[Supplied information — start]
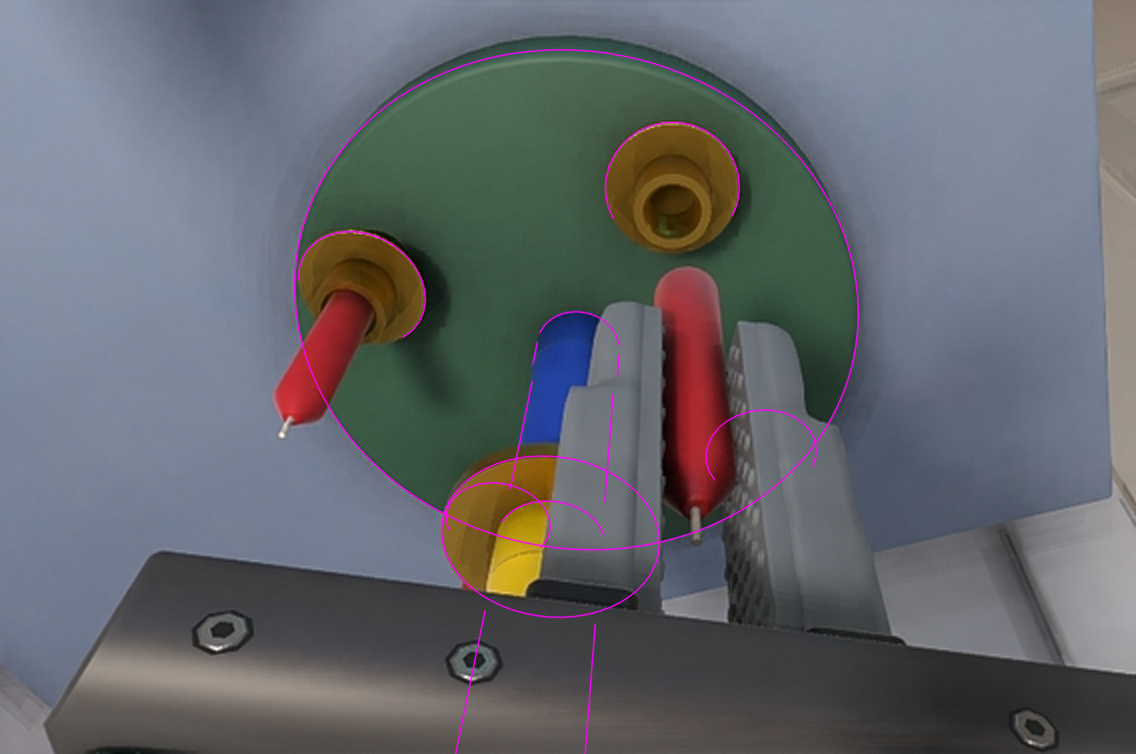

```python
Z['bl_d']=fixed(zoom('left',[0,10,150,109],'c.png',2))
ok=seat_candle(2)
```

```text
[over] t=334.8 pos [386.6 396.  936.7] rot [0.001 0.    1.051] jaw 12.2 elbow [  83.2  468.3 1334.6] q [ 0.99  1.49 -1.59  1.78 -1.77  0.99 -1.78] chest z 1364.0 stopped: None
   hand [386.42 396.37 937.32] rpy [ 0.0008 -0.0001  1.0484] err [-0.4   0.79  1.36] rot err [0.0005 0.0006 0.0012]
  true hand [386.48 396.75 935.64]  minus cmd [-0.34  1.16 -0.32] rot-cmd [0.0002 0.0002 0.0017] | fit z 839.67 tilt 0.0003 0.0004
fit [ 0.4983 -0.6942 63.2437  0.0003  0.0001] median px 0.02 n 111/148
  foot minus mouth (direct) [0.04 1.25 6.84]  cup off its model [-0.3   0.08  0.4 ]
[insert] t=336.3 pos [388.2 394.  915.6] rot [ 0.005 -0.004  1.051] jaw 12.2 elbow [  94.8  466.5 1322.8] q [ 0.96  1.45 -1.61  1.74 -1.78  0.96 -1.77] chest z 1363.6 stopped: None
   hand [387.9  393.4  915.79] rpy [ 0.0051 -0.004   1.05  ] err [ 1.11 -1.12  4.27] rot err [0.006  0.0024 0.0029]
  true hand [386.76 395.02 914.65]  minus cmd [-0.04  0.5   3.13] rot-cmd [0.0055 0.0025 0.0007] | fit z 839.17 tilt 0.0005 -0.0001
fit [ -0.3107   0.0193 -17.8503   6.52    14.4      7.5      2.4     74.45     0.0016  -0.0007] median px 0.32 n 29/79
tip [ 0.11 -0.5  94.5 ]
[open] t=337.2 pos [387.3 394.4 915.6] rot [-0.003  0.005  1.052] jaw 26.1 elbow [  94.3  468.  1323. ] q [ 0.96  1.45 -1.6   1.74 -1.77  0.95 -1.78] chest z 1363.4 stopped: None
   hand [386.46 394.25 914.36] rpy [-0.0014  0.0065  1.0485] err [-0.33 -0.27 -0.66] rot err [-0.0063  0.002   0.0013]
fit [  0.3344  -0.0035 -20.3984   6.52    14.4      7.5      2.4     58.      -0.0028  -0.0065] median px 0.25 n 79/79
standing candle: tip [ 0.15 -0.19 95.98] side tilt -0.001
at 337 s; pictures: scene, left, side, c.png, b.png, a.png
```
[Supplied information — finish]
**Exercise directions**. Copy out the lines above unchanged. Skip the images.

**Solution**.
```python
Z['bl_d']=fixed(zoom('left',[0,10,150,109],'c.png',2))
ok=seat_candle(2)
```

```text
[over] t=334.8 pos [386.6 396.  936.7] rot [0.001 0.    1.051] jaw 12.2 elbow [  83.2  468.3 1334.6] q [ 0.99  1.49 -1.59  1.78 -1.77  0.99 -1.78] chest z 1364.0 stopped: None
   hand [386.42 396.37 937.32] rpy [ 0.0008 -0.0001  1.0484] err [-0.4   0.79  1.36] rot err [0.0005 0.0006 0.0012]
  true hand [386.48 396.75 935.64]  minus cmd [-0.34  1.16 -0.32] rot-cmd [0.0002 0.0002 0.0017] | fit z 839.67 tilt 0.0003 0.0004
fit [ 0.4983 -0.6942 63.2437  0.0003  0.0001] median px 0.02 n 111/148
  foot minus mouth (direct) [0.04 1.25 6.84]  cup off its model [-0.3   0.08  0.4 ]
[insert] t=336.3 pos [388.2 394.  915.6] rot [ 0.005 -0.004  1.051] jaw 12.2 elbow [  94.8  466.5 1322.8] q [ 0.96  1.45 -1.61  1.74 -1.78  0.96 -1.77] chest z 1363.6 stopped: None
   hand [387.9  393.4  915.79] rpy [ 0.0051 -0.004   1.05  ] err [ 1.11 -1.12  4.27] rot err [0.006  0.0024 0.0029]
  true hand [386.76 395.02 914.65]  minus cmd [-0.04  0.5   3.13] rot-cmd [0.0055 0.0025 0.0007] | fit z 839.17 tilt 0.0005 -0.0001
fit [ -0.3107   0.0193 -17.8503   6.52    14.4      7.5      2.4     74.45     0.0016  -0.0007] median px 0.32 n 29/79
tip [ 0.11 -0.5  94.5 ]
[open] t=337.2 pos [387.3 394.4 915.6] rot [-0.003  0.005  1.052] jaw 26.1 elbow [  94.3  468.  1323. ] q [ 0.96  1.45 -1.6   1.74 -1.77  0.95 -1.78] chest z 1363.4 stopped: None
   hand [386.46 394.25 914.36] rpy [-0.0014  0.0065  1.0485] err [-0.33 -0.27 -0.66] rot err [-0.0063  0.002   0.0013]
fit [  0.3344  -0.0035 -20.3984   6.52    14.4      7.5      2.4     58.      -0.0028  -0.0065] median px 0.25 n 79/79
standing candle: tip [ 0.15 -0.19 95.98] side tilt -0.001
at 337 s; pictures: scene, left, side, c.png, b.png, a.png
```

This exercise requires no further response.